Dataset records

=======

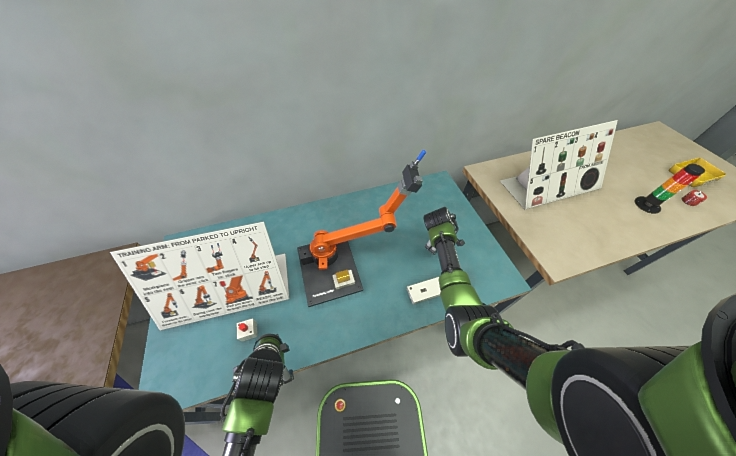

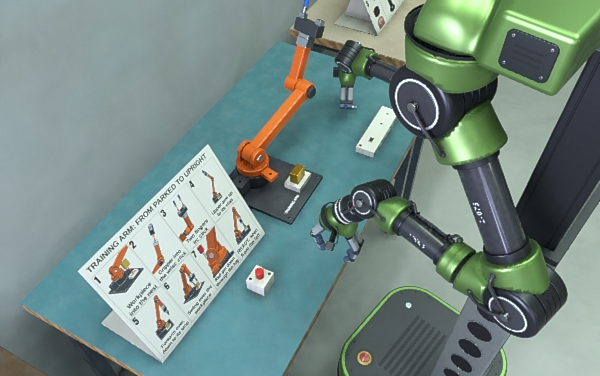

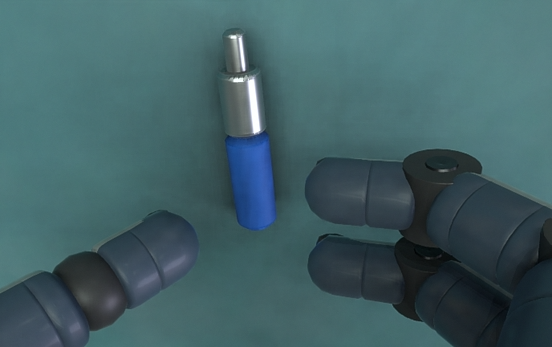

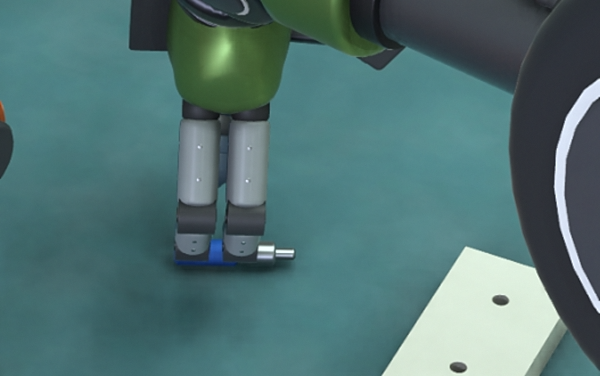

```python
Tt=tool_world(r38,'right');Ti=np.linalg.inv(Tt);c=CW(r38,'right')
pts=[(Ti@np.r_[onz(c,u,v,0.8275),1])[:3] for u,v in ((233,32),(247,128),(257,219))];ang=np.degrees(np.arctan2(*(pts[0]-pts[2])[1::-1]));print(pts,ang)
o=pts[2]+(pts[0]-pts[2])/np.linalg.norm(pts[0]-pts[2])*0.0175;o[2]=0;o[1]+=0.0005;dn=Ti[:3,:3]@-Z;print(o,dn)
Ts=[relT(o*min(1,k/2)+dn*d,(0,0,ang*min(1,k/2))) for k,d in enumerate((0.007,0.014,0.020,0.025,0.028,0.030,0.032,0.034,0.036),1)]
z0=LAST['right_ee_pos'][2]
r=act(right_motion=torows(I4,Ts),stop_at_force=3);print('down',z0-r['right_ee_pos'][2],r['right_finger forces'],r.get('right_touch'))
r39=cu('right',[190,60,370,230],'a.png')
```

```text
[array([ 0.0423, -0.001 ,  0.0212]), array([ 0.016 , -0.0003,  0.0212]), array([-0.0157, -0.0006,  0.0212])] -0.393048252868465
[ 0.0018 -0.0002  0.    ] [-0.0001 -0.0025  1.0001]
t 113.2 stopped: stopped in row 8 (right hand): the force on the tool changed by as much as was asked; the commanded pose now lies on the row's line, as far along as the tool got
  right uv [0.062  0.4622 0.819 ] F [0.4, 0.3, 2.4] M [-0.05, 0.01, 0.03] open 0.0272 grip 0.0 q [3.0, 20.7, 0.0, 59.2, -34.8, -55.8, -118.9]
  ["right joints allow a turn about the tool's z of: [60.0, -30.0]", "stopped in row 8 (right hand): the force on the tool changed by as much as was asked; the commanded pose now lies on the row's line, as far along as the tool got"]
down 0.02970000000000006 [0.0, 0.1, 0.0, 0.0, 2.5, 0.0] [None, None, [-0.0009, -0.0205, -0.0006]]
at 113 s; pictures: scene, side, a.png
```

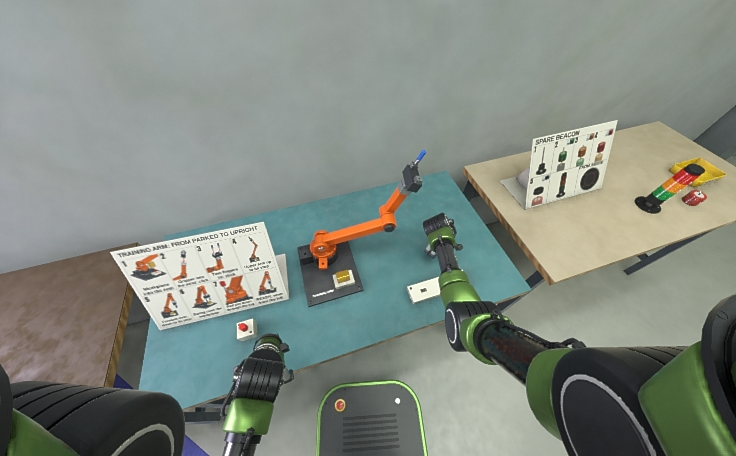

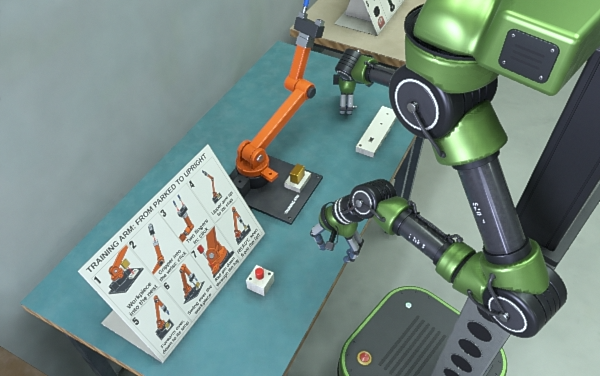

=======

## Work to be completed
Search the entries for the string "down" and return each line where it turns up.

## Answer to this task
r=act(right_motion=torows(I4,Ts),stop_at_force=3);print('down',z0-r['right_ee_pos'][2],r['right_finger forces'],r.get('right_touch'))
down 0.02970000000000006 [0.0, 0.1, 0.0, 0.0, 2.5, 0.0] [None, None, [-0.0009, -0.0205, -0.0006]]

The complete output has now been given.